Kehidupan beregu dalam gerakan kepanduan adalah sebuah miniatur kehidupan bermasyarakat. Ada pemimpin dan yang dipimpin. Ada yang masalah organisasi dan masalah pribadi. Ada yang lebih dulu matang dan ada belajar untuk lebih dewasa. Berkumpulnya individu dalam suatu kumpulan pastilah akan menimbulkan konflik. Kalau ga ada konflik, berarti tidak pernah ada interaksi. Dan kalau tidak ingin berkonflik, ya tinggal aja di hutan terpencil yang ga pernah ketemu orang... Pilihan lain yang lebih dekat, masuk kamar jangan keluar kecuali untuk pipis dan makan, hehehe, maaf....

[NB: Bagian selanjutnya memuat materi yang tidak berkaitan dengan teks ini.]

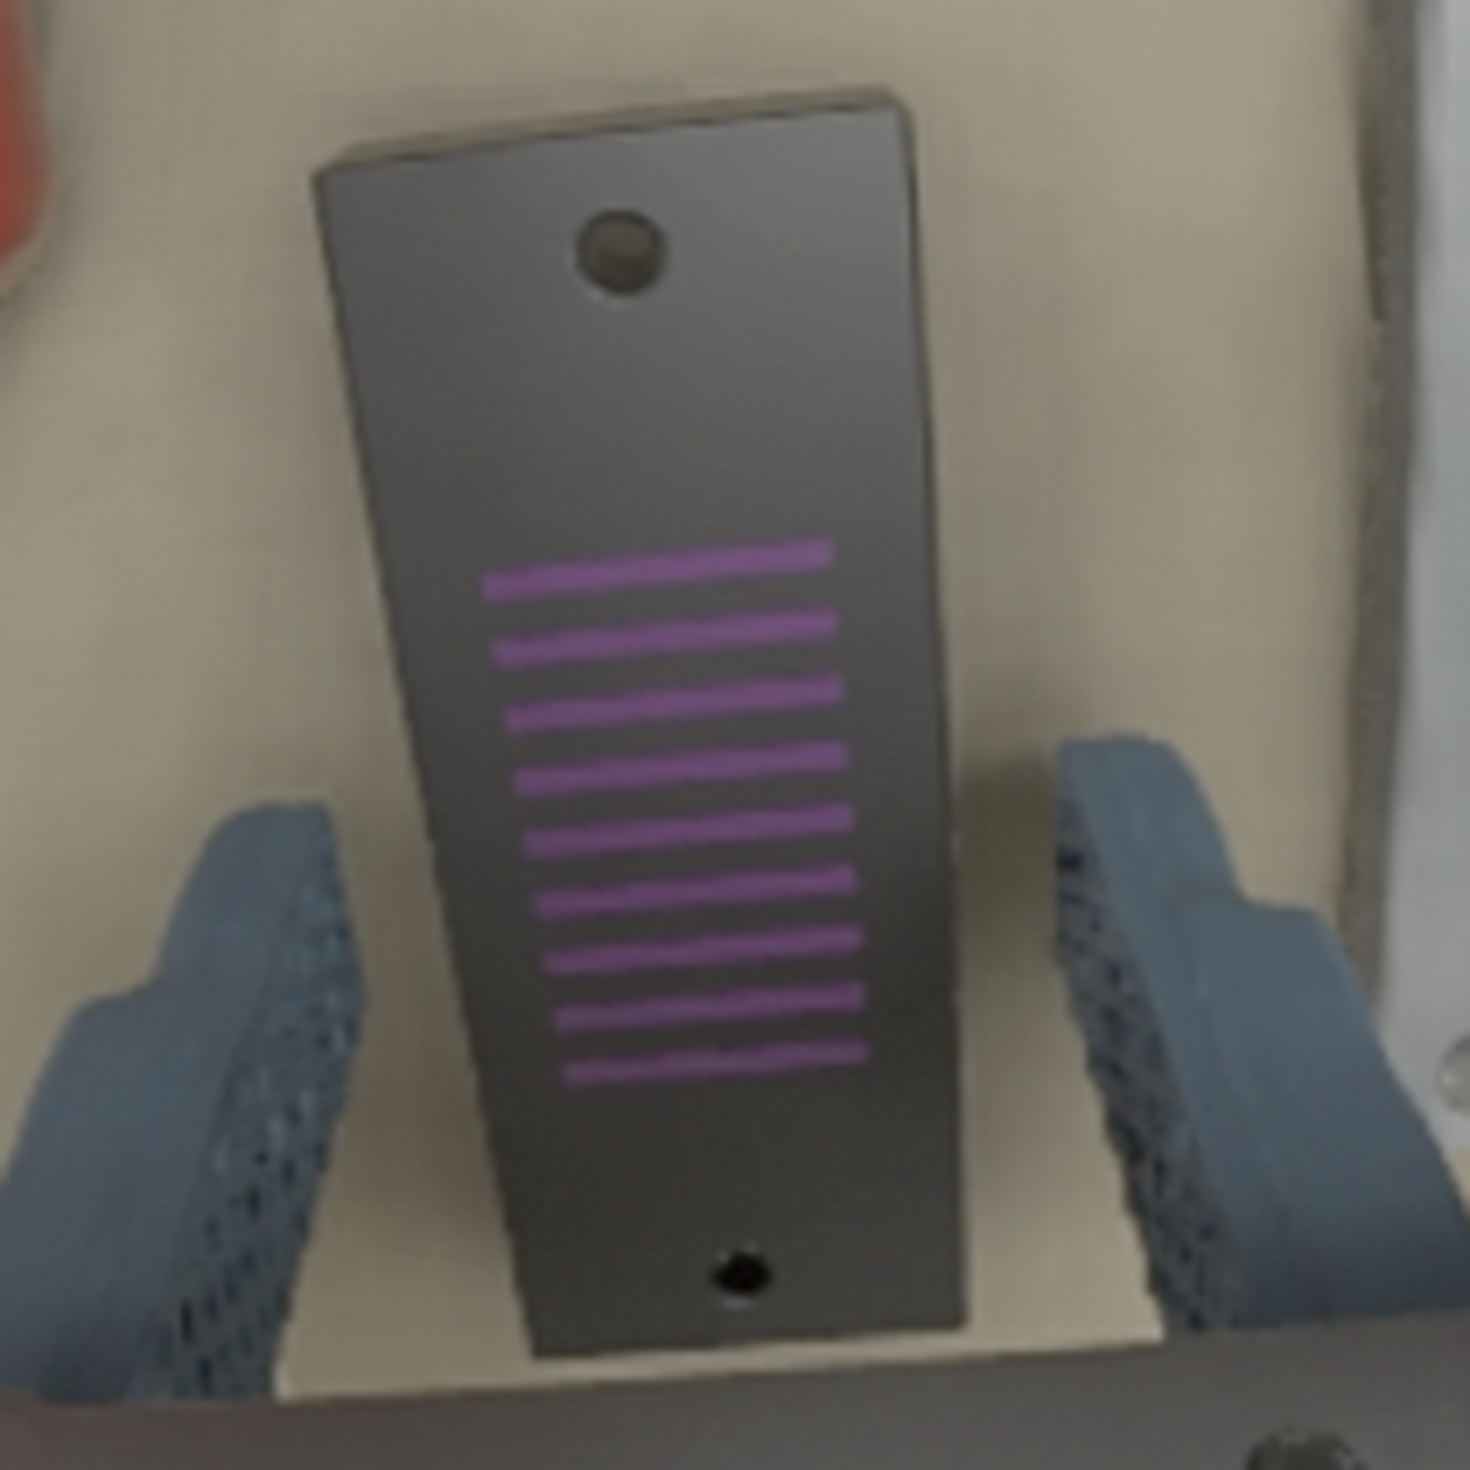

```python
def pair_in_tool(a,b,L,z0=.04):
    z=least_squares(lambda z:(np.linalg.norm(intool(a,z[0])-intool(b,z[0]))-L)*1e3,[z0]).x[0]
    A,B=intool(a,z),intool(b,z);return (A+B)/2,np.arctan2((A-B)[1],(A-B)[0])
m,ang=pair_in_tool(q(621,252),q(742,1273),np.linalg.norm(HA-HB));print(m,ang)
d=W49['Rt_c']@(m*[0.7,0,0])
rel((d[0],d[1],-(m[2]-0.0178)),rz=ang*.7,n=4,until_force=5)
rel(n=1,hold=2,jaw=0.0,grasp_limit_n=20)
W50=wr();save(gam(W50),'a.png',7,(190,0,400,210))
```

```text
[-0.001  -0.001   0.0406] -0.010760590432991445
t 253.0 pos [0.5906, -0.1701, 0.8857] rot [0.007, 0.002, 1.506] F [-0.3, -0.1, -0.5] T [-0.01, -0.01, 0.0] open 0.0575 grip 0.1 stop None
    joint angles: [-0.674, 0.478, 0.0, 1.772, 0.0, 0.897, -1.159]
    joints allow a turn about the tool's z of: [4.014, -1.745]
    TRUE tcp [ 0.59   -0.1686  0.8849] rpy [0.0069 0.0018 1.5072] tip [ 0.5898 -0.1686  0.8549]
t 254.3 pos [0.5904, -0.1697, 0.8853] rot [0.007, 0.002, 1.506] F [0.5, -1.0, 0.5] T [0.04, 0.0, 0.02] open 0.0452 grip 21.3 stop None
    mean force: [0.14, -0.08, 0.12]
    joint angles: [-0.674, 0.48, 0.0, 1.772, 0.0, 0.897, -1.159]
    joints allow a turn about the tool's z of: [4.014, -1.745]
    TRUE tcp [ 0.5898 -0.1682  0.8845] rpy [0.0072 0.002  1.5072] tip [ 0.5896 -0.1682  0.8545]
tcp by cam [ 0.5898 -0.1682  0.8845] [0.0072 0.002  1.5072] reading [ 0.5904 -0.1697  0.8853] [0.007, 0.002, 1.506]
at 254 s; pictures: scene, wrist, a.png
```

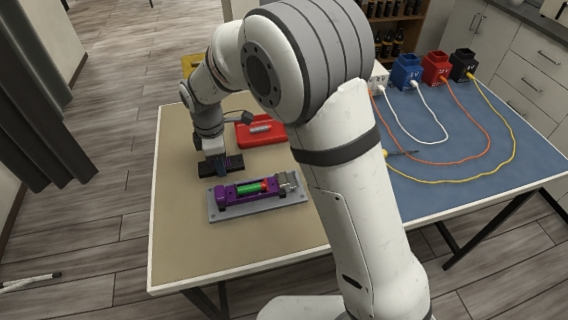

Di gerakan pramuka, sejak usia 7 tahun kita sudah ditempatkan dalam barung, hingga di level terakhirnya, Pandega (21-25 tahun) dalam sebuah kelompok besar bernama racana. Memang tak semua pramuka bergabung sejak siaga. Ada yang baru bergabung ketika usianya sudah 21 tahun. Sehingga waktu adaptasinya dengan kehidupan berkelompok yang intens, seperti pramuka ini,pun menjadi lebih panjang. Tapi sebagai level terakhir pramuka, perlu disadari bahwa inilah kesempatan terakhir untuk berlatih, sebelum akhirnya terjun ke dunia orang dewasa yang sebenarnya. Dan waktu terus berjalan.

Marilah kita mengambil jeda dalam kesibukan kita berkegiatan, mungkin setiap tiga bulan, atau per bulan, per minggu. Agar kita sempat merenung tentang apa yang kita hadapi dan cara kita menghadapinya. Apakah sudah baik, apa sudah yang terbaik? Masihkah ada jalan memperbaiki?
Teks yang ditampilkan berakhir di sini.